Mengawali tahun 2014, kehadiran pasagan ini memberikan inspirasi kepada insan Televisi, bahwa: ‘Hanya kekuatan cintalah yang mampu membuatnya bertahan, karena mereka saling menghargai dan saling memberikan yang terbaik bagi kekurangan dari masing-masing pasangannya’.  Stasiun-stasiun Televisi yang biasanya alergi memunculkan para artis senior karena sudah jadul, tapi pengecualian pasangan ini muncul berturut-turut diAcara berGengsi di Televisi Swasta seperti: ‘Overa Van Java-TRANS,  Bintang Tamu di acara konser Wali di SCTV, Campur-campur- ANTV, Famili 100-NET, D’Terong Show-INDOSIAR,dll.

Baru saja (tahun 2014), pasangan ini kembali berakting di Sinetron FTV diTelevisi  adalah bukan sesuatu yang baru  bagi Titiek sandhora maupun Muchsin, Jauh sebelumnya di masa nama mereka Populer di Tahun 70’an sebagai penyanyi, dunia akting telah menyeretnya ke Layar Lebar dengan serangkaian Film-film yang ditunggu pencintanya, seperti:  Dunia Belum Kiamat, Bundaku Sayang, Lagu Untukmu, Kasih Sayang, Permata Bunda, Ali Topan Anak Jalanan. Bahkan Titiek Sandhora pernah berAkting bersama Christine Hakim sebagai Pemeran Utama di Film ‘Surat Undangan ditangani sutradara Ishaq Iskandar pada Tahun.1975.

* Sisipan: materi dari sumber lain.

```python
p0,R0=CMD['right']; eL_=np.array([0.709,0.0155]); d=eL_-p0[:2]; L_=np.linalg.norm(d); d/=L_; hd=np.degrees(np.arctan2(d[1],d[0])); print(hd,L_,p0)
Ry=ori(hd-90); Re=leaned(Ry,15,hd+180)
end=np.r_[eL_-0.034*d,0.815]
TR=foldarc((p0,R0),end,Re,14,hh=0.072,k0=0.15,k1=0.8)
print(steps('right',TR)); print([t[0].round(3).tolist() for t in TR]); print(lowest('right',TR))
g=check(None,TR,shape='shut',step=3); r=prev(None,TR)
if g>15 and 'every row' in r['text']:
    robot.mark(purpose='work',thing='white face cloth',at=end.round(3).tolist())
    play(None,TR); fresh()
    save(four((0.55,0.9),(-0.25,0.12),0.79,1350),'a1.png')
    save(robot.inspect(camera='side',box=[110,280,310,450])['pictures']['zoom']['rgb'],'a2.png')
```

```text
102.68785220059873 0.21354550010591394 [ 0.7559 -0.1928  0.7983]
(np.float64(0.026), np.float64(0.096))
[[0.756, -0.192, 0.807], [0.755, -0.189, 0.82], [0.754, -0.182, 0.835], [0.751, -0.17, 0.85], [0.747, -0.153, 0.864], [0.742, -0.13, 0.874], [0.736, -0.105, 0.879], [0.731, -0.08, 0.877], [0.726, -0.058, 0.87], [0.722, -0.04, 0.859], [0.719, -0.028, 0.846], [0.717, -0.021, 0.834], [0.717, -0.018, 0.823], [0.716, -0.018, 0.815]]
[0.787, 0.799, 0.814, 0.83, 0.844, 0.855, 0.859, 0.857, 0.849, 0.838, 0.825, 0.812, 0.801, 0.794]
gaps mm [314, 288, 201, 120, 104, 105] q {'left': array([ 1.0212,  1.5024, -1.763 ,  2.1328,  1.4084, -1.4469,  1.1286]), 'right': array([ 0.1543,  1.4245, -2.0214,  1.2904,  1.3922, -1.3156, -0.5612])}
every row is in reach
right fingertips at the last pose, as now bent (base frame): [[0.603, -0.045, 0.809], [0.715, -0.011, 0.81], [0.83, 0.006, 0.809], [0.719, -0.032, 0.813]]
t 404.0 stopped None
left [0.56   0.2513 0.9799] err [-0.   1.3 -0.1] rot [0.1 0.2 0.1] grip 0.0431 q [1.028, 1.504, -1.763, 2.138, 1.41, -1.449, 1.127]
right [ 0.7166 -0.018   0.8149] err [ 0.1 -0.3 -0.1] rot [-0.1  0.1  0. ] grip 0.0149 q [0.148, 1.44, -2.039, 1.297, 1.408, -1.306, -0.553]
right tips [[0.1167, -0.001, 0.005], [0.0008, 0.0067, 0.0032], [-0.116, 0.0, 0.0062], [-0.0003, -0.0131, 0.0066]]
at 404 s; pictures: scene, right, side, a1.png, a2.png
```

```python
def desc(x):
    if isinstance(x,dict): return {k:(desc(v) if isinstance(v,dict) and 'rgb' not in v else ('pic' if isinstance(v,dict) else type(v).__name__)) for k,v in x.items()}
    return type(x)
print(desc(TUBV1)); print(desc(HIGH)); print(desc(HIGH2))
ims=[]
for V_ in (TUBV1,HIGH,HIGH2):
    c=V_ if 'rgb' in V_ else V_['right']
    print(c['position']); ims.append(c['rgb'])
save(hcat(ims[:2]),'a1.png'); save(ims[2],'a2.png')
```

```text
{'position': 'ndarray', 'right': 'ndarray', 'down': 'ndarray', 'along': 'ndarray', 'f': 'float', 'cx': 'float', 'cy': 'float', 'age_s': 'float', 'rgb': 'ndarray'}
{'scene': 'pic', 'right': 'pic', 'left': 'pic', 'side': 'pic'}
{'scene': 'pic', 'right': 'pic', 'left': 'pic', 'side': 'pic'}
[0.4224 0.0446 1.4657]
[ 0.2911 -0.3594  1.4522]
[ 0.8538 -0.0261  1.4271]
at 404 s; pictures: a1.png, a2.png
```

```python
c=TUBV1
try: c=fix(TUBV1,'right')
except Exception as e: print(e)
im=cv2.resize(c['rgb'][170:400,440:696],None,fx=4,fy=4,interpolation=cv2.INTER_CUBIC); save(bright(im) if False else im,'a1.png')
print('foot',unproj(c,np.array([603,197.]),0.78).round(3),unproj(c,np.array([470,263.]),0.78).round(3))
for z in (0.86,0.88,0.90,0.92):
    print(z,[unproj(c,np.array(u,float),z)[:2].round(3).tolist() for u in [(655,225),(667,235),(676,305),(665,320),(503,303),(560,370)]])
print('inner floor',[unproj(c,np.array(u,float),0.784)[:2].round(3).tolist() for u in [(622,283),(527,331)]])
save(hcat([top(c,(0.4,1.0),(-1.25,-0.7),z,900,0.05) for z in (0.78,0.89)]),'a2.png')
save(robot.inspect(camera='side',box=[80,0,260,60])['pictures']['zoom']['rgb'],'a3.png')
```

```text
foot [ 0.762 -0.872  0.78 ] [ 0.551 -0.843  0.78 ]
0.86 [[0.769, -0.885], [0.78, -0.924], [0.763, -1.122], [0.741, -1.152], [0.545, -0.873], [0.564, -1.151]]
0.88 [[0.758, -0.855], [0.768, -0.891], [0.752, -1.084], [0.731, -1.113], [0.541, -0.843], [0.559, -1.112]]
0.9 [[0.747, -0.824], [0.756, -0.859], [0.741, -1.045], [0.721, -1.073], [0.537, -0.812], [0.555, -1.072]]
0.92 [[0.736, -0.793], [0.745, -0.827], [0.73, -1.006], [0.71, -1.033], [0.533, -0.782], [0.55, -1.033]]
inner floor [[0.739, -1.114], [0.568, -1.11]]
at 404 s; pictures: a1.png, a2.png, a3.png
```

Kini Titiek Sandora bersama suaminya 'Muchsin Alatas' hidup bahagia bersamaPutra-Putri tercintanya ‘Bobby, Beby, Bella’ dan ditemani keceriaan cucu-cucunya dan tetap menjadi sebuah 'ikon' untuk percontohan keutuhan Rumah Tangga yang sehat dan tentram tak pernah tergoyahkan. Kehadiran duet Titiek sandhora dan Muchsin alatas dimasa dulu dan sekarang tetap menjadi sebuah ikatan kekuatan cinta dari awal pertemuan 'Adam dan Hawa' hingga hari ini masih tetap mengikrarkan jalinan kasihnya hingga maut terpisahkan sampai 'Dunia Belum Kiamat...Amin

THE GEMBELL’S



THE GEMBELL’S

Grup lawas ini sudah terbentuk sejak tahun 1969 atas prakarsa seorang pemuda kelahiran Tarutung,Sumatera Utara, 4 oktober 1944 yang bernama ‘Dohar Victor Maruli Nasution Gelar Mangaraja Sri Daulat’ atau dikenal nama Victor Nasution. Bakat seni yang mengalir ditubuhnya ternyata dari orang tuanya ‘Emanuel Nasution Gelar Sutan Sri Alam & Ibu Deokkur Siregar’ yang menguasai musik Biola dan seni suara, keluarga bangsawan dari Tapanuli Selatan ini sudah meninggalkan tanah Batak dan merantau ke tanah Jawa sejak tahun 1950an dan menetap di kota Bogor. Victor Nasution melanjutkan sekolah SMAnya di kota Surabaya mengikuti abangnya ‘Donar Effendy Nasution’ yang juga seorang Tokoh Gereja HKBP, disinilah kekuatan seninya terhimpun bagi jiwa seorang Victor Nasution untuk mengawalinya dan membentuk THE GEMBELL’S akronim dari ‘Gemar Belajar‘ tapi sayangnya para personilnya tdk pernah solid hingga akhirnya baru Thn 1970 ‘The Gembell’s’ benar-benar menemukan arti nama keSETIAan para personilnya ‘berIkrar’ sampai benar-benar The Gembell’s dinyatakan Bubar secara tidak resmi. Akhirnya tahun 1987 adalah tahun dimana The Gembell’s benar-benar ‘non aktip’ tapi belum dinyatakan bubar secara resmi, karena para personilnya masih ‘solid’ sering diundang dan tetap masih mengusung nama The Gembell’s bila sang pentolan Victor Nasution terlibat kembali atau sebaliknya bila hanya peronilnya saja yang show disuatu tempat mereka tidak memakai nama The Gembell’s. Kali ini penulis mengulik kisah sejarah perjalanan dari salah satu Grup Band bersal dari kota Surabaya untuk dicatatkan sebagai Legendaris di musik indonesia.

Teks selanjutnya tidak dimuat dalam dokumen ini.